The All-Sustaining Air
Romantic Legacies and Renewals in British, American, and Irish Poetry since 1900
O'Neill, Michael Department of English, Durham University
Print publication date: 2007 (this edition)
Published to Oxford Scholarship Online: September 2007
Print ISBN-13: 978-0-19-929928-7







doi:10.1093/acprof:oso/9780199299287.003.0009

Michael O'Neill
Abstract: This chapter explores the work of two very different poets to demonstrate the variety and tenacity of Romantic legacies and renewals in contemporary British poetry. The first section explores Hill's dealings with Romantic poetry and thought in his poetry and prose, discussing, among other things, his abiding concern with the health and authenticity of language, a concern traceable back to Coleridge's Aids to Reflection and Wordsworth's Prefaces. It is argued that doubleness governs Hill's view of Romantic poetry; yet it is also argued that Hill admires what he calls the ‘Romantic-Modernist’ concern to depict the mind's ‘self-experience in the act of thinking’, as Coleridge has it.
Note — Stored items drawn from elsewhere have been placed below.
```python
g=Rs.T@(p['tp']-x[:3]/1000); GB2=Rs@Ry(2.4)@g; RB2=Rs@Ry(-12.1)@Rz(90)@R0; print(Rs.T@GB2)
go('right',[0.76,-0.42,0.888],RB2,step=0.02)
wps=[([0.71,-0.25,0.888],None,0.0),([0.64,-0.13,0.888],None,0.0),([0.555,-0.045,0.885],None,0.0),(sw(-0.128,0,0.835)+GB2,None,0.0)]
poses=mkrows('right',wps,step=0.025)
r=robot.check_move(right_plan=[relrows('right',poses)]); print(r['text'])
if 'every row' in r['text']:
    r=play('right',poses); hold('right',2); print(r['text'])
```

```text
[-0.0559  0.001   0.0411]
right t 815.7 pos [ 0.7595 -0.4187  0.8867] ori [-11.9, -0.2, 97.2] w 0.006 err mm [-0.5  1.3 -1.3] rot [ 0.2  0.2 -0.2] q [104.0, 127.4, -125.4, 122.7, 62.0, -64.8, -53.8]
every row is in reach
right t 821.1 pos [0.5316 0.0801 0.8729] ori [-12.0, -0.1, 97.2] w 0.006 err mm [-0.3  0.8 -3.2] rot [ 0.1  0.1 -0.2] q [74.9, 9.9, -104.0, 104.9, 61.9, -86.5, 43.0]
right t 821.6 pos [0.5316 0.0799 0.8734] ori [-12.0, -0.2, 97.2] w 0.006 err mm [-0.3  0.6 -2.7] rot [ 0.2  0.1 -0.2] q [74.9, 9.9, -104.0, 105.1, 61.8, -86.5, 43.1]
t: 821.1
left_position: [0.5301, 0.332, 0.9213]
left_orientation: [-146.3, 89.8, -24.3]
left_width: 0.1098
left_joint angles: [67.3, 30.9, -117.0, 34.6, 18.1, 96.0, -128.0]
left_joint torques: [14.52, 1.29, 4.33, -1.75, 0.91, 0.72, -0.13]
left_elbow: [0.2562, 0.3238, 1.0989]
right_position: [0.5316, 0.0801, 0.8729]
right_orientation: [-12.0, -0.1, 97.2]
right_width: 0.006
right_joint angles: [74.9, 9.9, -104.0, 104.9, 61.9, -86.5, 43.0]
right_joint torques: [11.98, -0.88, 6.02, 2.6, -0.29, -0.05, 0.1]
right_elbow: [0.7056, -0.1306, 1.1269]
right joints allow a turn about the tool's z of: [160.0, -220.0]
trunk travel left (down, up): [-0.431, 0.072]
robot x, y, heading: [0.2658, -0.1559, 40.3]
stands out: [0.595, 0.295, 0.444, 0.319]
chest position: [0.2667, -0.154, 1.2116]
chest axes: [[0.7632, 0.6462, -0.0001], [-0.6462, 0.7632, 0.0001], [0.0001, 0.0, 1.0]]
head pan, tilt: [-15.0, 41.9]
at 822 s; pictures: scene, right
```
The second section contends that by contrast with Hill's complexly anguished yet positive response to Romantic poetry, Roy Fisher — who speaks of himself as ‘a Romantic, gutted and kippered by two centuries' hard knocks’ — shows an altogether warier and quieter engagement. The section focuses especially on Fisher's representations of the self, and suggests that the enriching complications these representations involve imply continuity between Fisher and the Romantics. The chapter concludes by asserting that in Fisher as in other post-Romantic poets studied in the book, Romantic poetry bequeaths a legacy of possibility.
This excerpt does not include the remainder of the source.